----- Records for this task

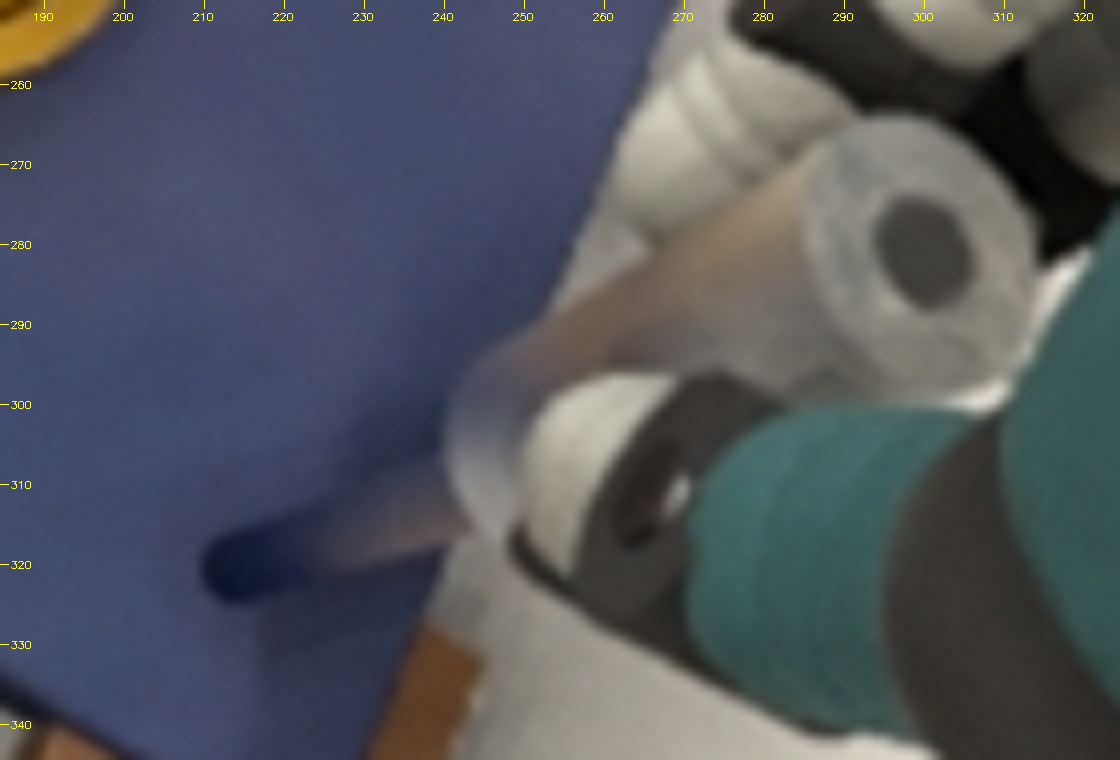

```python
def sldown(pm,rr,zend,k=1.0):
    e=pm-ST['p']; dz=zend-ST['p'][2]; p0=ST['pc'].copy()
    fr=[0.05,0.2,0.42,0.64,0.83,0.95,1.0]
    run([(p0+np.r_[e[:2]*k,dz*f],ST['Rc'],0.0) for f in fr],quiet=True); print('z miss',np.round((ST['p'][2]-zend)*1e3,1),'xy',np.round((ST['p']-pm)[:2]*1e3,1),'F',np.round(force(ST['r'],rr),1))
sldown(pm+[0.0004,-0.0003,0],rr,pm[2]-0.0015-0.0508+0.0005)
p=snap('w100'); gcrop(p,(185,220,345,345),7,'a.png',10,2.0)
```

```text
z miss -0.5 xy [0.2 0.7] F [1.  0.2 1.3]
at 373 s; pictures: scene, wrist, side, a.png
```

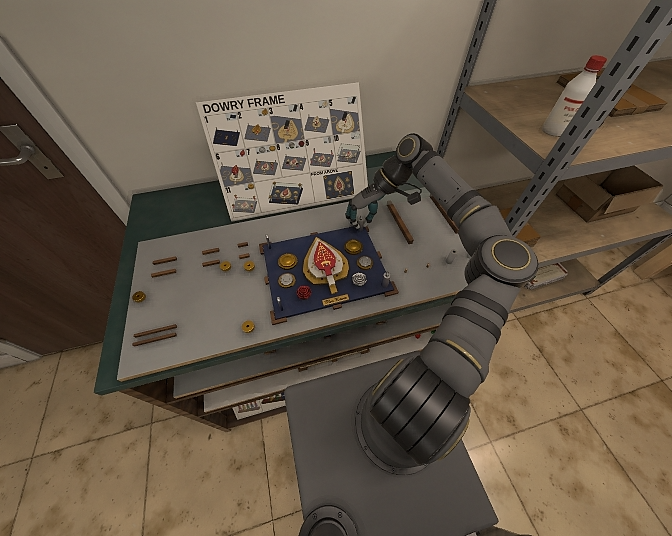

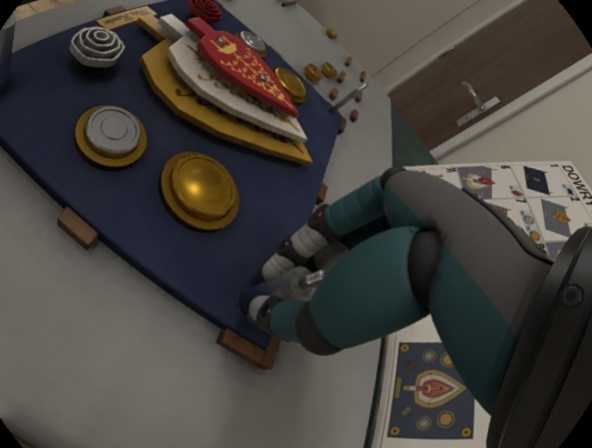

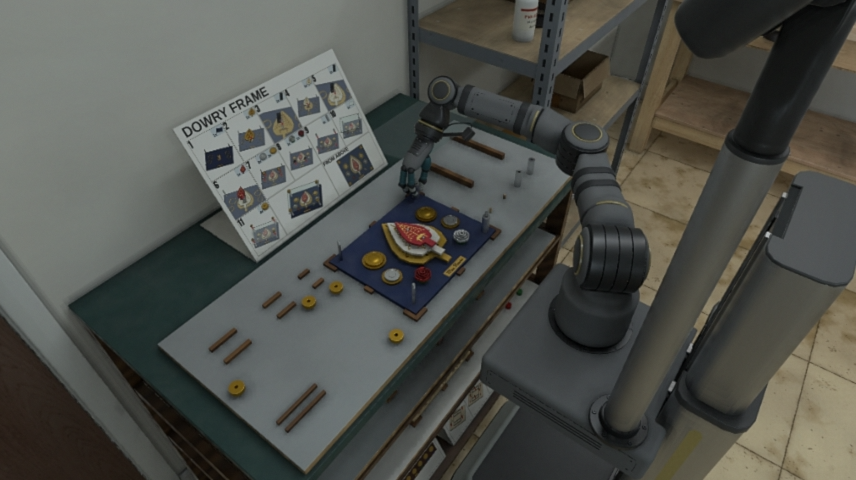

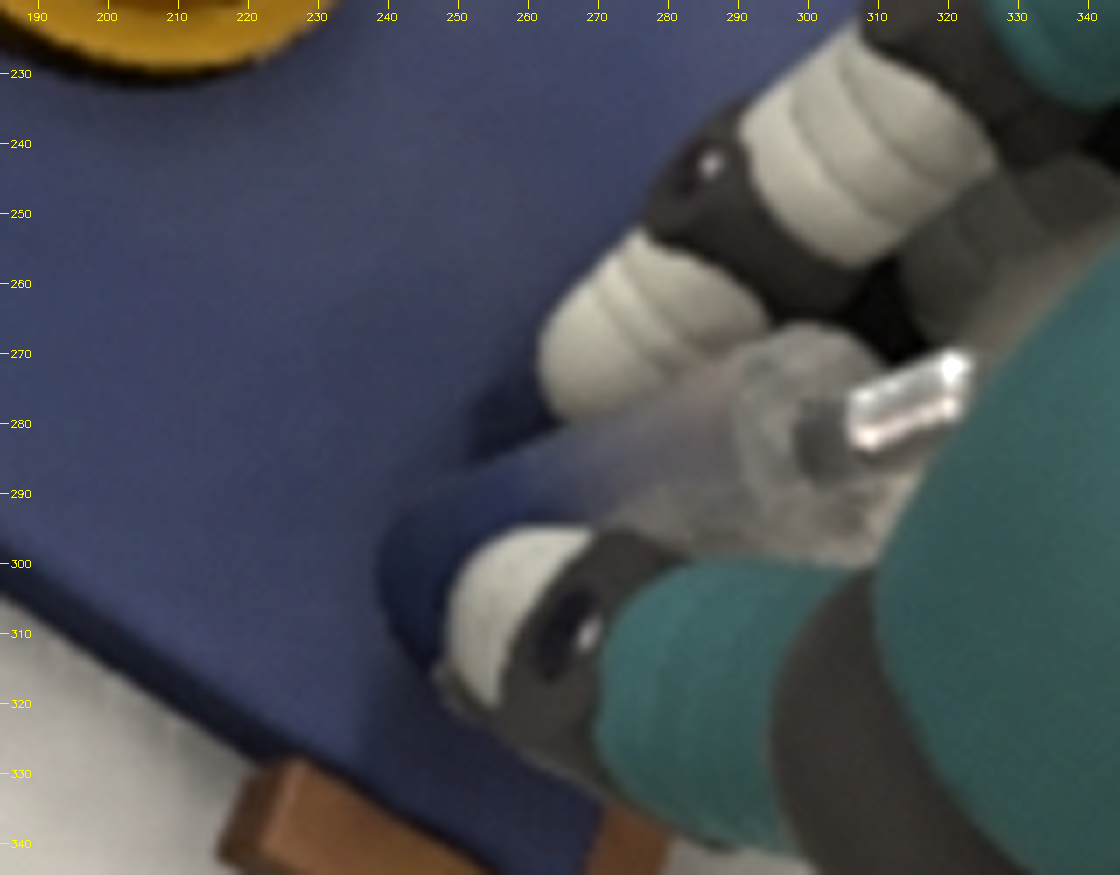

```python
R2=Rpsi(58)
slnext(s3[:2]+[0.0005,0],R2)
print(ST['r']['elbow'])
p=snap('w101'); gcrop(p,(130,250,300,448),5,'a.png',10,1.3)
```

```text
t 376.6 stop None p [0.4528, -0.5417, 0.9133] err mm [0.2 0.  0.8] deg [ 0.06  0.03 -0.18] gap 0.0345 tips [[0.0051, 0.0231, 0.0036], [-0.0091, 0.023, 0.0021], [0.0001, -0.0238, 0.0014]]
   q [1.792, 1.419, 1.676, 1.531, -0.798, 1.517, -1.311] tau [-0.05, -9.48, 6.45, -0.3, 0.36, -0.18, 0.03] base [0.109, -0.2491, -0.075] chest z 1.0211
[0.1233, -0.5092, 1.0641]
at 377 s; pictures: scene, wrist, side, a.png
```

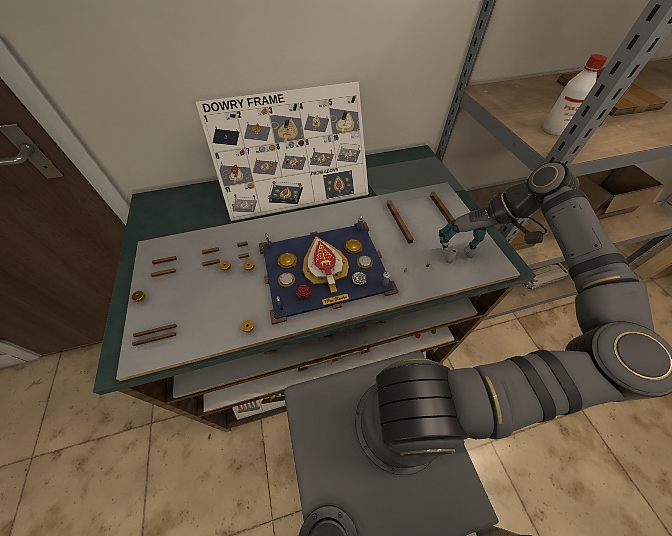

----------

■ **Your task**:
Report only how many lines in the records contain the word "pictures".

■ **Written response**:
2